虎挟みベアトラップです。一頭は死んでいます」

「トラバサミって、ダメなヤツだよね?」

「はい」


 会話の意味が飲み込めず首を傾げるクラリッサに、かいつまんで説明する。

 

「あの野犬がかかった罠は虎挟みと言って、殺傷力の強い罠です。この恋人山は一般の入山者が多く、山を共同で管理する近隣の町村は虎挟みの使用を禁じているんです」

 

 例外的に使用される場合も期間を区切って許可を取り、入山を規制して設置される。罠には設置者の明記が求められ、期間終了後には必ず回収される。


 人間がかかっても四肢の欠損まで起こり得る危険な罠であり、時には戦争で使われる事もあるという。

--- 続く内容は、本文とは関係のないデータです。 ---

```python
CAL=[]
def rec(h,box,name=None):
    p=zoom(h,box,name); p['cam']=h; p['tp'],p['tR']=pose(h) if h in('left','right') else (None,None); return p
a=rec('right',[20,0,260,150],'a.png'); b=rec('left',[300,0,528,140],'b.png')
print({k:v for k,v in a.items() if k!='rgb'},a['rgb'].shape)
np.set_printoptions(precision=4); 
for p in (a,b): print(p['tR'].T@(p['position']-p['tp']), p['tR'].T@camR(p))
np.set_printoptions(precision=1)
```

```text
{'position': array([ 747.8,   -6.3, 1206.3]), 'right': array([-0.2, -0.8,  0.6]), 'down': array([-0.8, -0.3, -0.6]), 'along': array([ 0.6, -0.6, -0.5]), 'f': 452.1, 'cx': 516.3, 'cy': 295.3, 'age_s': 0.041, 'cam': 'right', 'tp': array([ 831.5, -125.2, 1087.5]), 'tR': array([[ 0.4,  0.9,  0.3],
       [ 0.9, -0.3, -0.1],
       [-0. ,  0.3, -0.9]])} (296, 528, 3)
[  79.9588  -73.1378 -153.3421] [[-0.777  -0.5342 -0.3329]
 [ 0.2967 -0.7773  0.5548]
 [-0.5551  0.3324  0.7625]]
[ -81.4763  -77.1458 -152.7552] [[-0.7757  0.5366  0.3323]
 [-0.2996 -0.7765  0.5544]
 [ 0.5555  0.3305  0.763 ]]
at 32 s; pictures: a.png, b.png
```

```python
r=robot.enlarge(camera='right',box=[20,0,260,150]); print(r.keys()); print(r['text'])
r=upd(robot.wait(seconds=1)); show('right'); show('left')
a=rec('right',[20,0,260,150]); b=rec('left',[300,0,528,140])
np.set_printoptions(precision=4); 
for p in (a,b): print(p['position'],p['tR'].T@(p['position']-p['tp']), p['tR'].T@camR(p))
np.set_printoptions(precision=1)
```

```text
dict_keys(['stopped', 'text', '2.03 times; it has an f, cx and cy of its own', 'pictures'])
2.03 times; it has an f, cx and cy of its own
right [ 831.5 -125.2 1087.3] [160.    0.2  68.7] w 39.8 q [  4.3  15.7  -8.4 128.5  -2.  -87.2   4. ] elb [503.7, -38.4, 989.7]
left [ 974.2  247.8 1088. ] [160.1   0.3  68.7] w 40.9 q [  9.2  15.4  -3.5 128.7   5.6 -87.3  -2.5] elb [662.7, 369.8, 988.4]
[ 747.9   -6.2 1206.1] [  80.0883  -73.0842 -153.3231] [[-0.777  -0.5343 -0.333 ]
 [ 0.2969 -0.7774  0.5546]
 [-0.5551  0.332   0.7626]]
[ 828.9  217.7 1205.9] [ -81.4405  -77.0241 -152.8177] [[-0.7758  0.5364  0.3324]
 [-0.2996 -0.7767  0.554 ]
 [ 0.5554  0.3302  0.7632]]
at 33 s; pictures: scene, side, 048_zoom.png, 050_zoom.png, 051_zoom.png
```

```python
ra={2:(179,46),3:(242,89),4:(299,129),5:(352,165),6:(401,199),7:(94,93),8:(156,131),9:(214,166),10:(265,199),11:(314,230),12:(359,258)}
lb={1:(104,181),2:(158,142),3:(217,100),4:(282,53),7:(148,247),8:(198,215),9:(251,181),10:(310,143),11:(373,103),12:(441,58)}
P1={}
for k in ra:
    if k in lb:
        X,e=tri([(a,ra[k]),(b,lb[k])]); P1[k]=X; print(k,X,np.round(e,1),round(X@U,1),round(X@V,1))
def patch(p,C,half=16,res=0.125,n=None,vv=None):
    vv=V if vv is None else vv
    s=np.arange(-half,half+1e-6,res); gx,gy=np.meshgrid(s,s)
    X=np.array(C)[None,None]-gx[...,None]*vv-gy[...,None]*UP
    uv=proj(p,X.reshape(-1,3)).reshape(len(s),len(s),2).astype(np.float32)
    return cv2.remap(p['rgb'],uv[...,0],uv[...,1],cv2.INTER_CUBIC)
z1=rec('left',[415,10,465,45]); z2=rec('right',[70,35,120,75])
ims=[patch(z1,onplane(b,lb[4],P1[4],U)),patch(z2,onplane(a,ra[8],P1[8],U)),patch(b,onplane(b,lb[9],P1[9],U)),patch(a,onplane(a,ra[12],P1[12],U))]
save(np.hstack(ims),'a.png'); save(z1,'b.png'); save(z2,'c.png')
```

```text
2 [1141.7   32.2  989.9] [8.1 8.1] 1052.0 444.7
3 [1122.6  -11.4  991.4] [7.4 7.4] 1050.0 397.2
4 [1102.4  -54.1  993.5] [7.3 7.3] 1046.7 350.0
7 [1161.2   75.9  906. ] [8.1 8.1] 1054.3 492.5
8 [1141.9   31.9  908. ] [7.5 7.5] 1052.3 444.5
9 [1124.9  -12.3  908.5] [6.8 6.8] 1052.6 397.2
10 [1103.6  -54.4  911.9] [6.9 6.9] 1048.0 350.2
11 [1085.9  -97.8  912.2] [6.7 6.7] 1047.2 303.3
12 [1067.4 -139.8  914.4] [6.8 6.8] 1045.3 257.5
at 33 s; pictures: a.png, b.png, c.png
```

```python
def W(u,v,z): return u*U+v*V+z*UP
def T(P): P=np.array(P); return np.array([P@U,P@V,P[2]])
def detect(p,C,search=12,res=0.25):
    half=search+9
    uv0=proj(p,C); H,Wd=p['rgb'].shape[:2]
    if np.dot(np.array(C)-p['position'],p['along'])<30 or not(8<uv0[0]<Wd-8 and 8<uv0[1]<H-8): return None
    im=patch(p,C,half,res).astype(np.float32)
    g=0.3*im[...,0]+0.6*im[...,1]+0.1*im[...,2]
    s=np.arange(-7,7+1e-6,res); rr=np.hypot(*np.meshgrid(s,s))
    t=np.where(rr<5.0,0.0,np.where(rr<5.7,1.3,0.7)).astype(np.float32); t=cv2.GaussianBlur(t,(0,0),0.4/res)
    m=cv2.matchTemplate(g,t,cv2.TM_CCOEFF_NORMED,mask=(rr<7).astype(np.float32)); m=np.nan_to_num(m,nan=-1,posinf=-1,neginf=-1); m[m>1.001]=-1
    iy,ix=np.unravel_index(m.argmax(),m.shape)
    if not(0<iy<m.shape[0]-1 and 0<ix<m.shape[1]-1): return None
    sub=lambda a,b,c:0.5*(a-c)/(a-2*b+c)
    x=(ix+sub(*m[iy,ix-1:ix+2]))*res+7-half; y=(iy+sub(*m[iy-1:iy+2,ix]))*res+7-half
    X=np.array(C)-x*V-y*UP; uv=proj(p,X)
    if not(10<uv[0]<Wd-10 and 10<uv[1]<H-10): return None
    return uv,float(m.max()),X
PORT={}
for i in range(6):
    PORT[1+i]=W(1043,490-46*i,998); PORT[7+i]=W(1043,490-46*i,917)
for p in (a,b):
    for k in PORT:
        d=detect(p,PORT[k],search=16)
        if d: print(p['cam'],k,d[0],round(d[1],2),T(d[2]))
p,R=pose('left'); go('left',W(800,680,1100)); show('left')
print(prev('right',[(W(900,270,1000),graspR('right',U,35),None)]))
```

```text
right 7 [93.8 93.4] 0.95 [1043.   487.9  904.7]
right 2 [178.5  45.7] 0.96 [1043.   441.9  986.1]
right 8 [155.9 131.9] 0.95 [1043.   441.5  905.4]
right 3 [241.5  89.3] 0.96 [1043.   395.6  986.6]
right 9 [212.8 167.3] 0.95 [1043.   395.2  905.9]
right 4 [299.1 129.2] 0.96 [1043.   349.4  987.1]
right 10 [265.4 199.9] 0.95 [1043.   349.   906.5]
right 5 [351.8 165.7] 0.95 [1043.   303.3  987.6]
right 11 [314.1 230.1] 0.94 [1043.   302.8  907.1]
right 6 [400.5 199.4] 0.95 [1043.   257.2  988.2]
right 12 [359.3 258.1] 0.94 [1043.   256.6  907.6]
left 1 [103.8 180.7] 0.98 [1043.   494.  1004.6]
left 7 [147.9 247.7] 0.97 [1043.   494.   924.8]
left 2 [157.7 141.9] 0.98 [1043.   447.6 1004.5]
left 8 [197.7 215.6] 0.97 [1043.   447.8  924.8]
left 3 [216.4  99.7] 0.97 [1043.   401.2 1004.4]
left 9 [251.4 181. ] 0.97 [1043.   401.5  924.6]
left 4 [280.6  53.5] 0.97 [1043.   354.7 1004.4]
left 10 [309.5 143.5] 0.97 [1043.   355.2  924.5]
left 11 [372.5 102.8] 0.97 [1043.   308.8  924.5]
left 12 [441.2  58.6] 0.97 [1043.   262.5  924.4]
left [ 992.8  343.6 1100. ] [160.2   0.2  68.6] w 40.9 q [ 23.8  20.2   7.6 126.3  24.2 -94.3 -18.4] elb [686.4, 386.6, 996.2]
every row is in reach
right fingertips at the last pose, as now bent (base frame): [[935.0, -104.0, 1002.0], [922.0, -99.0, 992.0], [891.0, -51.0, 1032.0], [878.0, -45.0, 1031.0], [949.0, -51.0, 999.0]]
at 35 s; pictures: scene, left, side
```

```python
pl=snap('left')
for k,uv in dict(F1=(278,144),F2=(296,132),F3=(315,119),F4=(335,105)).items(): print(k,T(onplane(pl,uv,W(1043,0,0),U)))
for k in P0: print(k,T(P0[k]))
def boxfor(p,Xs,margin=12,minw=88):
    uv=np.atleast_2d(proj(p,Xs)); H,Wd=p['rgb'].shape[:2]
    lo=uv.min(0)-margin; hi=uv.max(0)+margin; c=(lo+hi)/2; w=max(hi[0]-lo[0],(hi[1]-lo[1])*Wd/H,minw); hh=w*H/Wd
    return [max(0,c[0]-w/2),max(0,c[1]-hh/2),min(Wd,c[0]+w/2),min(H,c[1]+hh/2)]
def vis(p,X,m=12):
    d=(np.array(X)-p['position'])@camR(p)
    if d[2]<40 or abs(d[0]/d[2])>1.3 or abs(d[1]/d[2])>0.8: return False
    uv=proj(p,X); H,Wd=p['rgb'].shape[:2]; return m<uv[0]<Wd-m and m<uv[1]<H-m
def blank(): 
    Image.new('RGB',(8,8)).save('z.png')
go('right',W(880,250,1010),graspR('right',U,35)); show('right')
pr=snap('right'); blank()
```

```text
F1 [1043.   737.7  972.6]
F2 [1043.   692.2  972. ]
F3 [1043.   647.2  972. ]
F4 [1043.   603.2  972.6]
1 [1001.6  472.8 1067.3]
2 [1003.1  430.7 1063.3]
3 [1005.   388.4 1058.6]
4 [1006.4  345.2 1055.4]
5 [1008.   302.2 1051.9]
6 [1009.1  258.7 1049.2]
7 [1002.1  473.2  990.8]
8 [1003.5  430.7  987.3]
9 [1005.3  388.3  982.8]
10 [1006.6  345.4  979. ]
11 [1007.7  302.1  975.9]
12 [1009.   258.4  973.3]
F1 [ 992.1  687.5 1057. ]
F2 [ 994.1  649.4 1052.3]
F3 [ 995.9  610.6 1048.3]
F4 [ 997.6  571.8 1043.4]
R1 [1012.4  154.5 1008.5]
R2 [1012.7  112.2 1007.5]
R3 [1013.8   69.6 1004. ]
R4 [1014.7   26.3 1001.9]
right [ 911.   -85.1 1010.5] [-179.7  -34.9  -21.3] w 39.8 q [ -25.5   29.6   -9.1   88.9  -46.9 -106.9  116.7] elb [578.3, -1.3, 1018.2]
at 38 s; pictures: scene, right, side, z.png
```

 実の所、ネーナにはこの虎挟みの設置者、或いは所有者に心当たりがあった。だが確証も無しに口には出来ず、冒険者ギルドに報告するのが関の山だ。

 

「どうしよう、ネーナ」

 

 警戒する三匹に近づけず、エイミーが情けない声を上げる。

 

 確かに虎挟みを放置は出来ず、外して回収しなければならない。仔犬を排除するのは容易いが、そうしたくないのはネーナも同じだった。

 

「使い古した手ですが、ご飯で釣りましょうか」

 

 ガウェインが持つ背負い袋を受け取り、木皿を山羊乳で満たして仔犬達の前に置く。

 

 仔犬達の威嚇が止まる。しかしミルクには手を出さない。

 

「お母さんのオッパイじゃないと駄目かなあ」

「エイミーはペッタンコですからね」

「ネーナひどい!!」

 

 エイミーの抗議に聞こえないふりをしつつ、ネーナはパンを取り出し柔らかい部分を千切る。

 

 ミルクを浸して差し出すと、仔犬はフンフンと匂いを嗅いだ後、パクリとくわえた。

 

「たべたよ!」


 喜ぶエイミーとクラリッサに仔犬達を任せて、ネーナは親犬の傍に向かう。

 

「ガウさん」

 

 手招きをすると、精霊熊が寄ってくる。

 

『ガウ?』

「この罠、外せますか?」

『ガウ』

 

 精霊熊は頷き、強力なバネの力で閉じた虎挟みを難なく抉じ開けた。

 

 親犬の死体は乳が張っていたが、痩せて傷だらけだった。虎挟みに捕獲されてついた傷、罠から逃れようと藻掻いたらしき傷、獣相手と思しき傷、刃物で切られたような傷。古傷から比較的新しいものまであった。

 

「お母さんでしたか。懸命に子供達を守ってきたんですね……あら?」

 

 ふと、ネーナは死体に違和感を覚えた。

 

 三匹の仔犬は、多少の差異はあれど良く似ている。しかし仔犬達とこの死体は、毛色こそ同じだが顔の形や身体のバランス、パーツに違いが見られた。

 

 母犬の死体の方が、ずっと犬らしく見えるのだ。仔犬達には、狼の特徴が混じっていた。

 

「エイミー、その仔達、『狼犬ウルフドッグ』かもしれません」


 エイミーは食事を終えた仔犬を一匹抱き上げ、まじまじと見つめた。狼犬とは、犬と狼が交配して生まれた仔だ。


「あー、そう言えばそうかも」


 エイミーとクラリッサの後を追いかけ、仔犬達も死体の傍にやって来る。


 土の精霊術で穴を掘り、母犬を埋葬する。本来なら獣達の餌に残していくべきだが、ネーナ達はそうする気になれなかった。


「ネーナ、この仔たち連れていこうよ」

 

 エイミーの言葉に、ネーナは返答しかねていた。

 

 ネーナには、この山の生態系に干渉し過ぎている自覚があった。山の恵みを頂く以外に関わるべきではないと、理屈ではわかっている。仔犬達も置いて行くのが筋だ。

 

 狼犬は家畜化された犬と違い、飼育が困難だとも言われている。成長すれば犬よりも大きくなるだろう。

 

 ネーナもエイミーも、常に屋敷に居られる訳ではない。メイド達に世話を頼む事になってしまう。簡単に「連れて帰ろう」とは言えない。

 

 考え込むネーナの前で、クラリッサが腰のポーチを開いた。

 

『この仔たち、連れて帰りたいです』

 

 メモを見せ、すぐに新たな文字を書き加える。エイミーはクラリッサの行動が予想外だったのか、固まっている。

 

『私が必ず、この仔たちのお世話をします』

『お屋敷でお仕事もしたいです』

『この仔たちと一緒に、私もお屋敷に置いて下さい。お願いします――』




「――降参です」




 ネーナは両手を上げた。これまで主張らしい主張をしなかったクラリッサにそこまで言われては、反対など出来ない。

 

「クラリッサさんがお屋敷にいてくれたら、私も嬉しいです。三人で皆に、この仔達を飼わせて貰えるようにお願いしましょう」

 

 二人が飛び上がって喜ぶ。ネーナは右手の人差し指を立てて突き出した。